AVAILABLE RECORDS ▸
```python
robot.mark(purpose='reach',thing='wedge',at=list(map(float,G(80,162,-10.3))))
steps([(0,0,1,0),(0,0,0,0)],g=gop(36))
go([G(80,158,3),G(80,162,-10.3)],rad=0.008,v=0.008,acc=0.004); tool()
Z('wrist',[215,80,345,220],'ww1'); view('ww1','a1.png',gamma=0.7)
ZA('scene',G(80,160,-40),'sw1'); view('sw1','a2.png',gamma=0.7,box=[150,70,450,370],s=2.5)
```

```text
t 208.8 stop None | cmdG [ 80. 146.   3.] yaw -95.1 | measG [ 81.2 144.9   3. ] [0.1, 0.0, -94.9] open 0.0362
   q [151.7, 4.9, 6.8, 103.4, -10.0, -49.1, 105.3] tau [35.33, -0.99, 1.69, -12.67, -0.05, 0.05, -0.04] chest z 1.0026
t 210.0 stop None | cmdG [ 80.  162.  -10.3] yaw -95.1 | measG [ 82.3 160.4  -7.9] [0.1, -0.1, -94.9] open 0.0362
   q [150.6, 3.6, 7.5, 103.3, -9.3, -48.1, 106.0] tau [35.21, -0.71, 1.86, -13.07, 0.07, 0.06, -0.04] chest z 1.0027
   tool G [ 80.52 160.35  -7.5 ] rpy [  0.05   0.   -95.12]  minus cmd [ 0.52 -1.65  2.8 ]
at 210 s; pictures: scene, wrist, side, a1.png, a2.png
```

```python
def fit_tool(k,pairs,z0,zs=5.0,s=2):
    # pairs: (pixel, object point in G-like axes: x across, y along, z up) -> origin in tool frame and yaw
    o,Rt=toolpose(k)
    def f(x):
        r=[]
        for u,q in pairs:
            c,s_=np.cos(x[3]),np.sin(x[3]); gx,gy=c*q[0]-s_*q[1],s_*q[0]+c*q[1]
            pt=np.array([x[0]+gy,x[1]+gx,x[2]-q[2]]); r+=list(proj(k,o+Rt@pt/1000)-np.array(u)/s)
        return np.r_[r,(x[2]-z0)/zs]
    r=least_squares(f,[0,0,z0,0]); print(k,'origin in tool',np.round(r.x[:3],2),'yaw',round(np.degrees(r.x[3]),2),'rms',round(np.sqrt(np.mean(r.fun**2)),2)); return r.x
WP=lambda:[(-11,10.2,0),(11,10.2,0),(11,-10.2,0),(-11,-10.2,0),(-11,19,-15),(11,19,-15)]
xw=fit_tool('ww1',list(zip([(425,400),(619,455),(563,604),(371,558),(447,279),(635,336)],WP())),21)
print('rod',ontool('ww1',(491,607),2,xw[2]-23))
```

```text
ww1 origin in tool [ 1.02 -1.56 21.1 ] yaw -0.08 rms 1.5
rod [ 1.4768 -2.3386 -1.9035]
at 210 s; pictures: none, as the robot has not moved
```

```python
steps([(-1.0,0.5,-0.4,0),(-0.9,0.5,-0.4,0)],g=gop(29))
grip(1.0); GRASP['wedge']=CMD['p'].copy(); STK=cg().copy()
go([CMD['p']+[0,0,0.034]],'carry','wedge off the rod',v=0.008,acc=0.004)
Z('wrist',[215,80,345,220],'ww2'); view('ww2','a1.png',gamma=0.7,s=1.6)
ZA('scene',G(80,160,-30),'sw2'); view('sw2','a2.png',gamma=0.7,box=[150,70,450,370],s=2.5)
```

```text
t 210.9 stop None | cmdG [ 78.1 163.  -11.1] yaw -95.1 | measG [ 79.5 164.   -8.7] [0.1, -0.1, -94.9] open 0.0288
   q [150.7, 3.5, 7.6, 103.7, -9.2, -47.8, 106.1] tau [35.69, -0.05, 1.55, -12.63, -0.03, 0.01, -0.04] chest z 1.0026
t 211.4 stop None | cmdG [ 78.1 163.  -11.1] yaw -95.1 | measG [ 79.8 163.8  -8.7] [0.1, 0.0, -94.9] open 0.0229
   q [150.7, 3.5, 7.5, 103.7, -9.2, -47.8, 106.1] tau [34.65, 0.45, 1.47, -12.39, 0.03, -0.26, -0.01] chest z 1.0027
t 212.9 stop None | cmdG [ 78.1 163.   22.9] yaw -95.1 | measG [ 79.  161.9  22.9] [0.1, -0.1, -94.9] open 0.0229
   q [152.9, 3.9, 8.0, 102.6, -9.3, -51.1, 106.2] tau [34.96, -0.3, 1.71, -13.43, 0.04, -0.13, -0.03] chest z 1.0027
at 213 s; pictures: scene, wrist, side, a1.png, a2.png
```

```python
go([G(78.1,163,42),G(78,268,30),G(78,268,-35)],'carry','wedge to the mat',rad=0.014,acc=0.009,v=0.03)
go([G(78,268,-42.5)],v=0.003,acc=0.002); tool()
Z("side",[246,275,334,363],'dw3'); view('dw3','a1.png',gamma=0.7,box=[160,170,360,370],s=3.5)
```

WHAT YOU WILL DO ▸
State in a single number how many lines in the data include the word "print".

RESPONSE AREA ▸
2